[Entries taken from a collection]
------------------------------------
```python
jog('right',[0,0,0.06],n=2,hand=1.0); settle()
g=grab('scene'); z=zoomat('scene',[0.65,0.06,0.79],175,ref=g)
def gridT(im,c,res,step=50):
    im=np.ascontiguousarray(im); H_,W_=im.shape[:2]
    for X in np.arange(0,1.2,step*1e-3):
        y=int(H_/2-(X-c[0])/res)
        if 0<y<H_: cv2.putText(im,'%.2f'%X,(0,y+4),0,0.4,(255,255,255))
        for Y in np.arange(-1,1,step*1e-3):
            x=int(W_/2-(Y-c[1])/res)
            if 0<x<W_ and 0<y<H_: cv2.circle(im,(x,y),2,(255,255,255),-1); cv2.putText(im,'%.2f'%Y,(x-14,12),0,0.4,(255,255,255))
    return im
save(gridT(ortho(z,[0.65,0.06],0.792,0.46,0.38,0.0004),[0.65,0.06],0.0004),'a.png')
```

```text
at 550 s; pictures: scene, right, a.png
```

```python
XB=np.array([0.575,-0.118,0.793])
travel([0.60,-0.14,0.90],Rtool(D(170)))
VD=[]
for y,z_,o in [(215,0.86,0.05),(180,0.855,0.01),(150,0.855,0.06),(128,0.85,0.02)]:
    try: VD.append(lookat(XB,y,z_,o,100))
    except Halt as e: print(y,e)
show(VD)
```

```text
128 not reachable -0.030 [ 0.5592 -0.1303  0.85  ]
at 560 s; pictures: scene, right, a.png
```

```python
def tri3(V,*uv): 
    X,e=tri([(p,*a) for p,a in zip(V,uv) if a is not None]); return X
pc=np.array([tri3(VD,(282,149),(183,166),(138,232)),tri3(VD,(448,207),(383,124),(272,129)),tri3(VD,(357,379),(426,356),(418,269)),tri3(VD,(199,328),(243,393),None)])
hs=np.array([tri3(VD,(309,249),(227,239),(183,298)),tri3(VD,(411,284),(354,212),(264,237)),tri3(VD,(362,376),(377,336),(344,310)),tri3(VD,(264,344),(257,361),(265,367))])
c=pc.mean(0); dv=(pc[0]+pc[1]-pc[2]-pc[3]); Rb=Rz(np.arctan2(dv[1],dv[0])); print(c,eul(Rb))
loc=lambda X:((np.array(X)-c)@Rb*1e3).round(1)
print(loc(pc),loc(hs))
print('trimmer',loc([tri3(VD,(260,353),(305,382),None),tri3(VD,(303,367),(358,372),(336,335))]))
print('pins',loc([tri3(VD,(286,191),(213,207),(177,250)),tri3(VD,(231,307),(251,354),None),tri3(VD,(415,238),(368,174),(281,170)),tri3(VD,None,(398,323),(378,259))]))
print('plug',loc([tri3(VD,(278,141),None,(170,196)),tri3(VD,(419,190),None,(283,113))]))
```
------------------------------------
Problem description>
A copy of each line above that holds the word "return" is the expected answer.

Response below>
    return im
    X,e=tri([(p,*a) for p,a in zip(V,uv) if a is not None]); return X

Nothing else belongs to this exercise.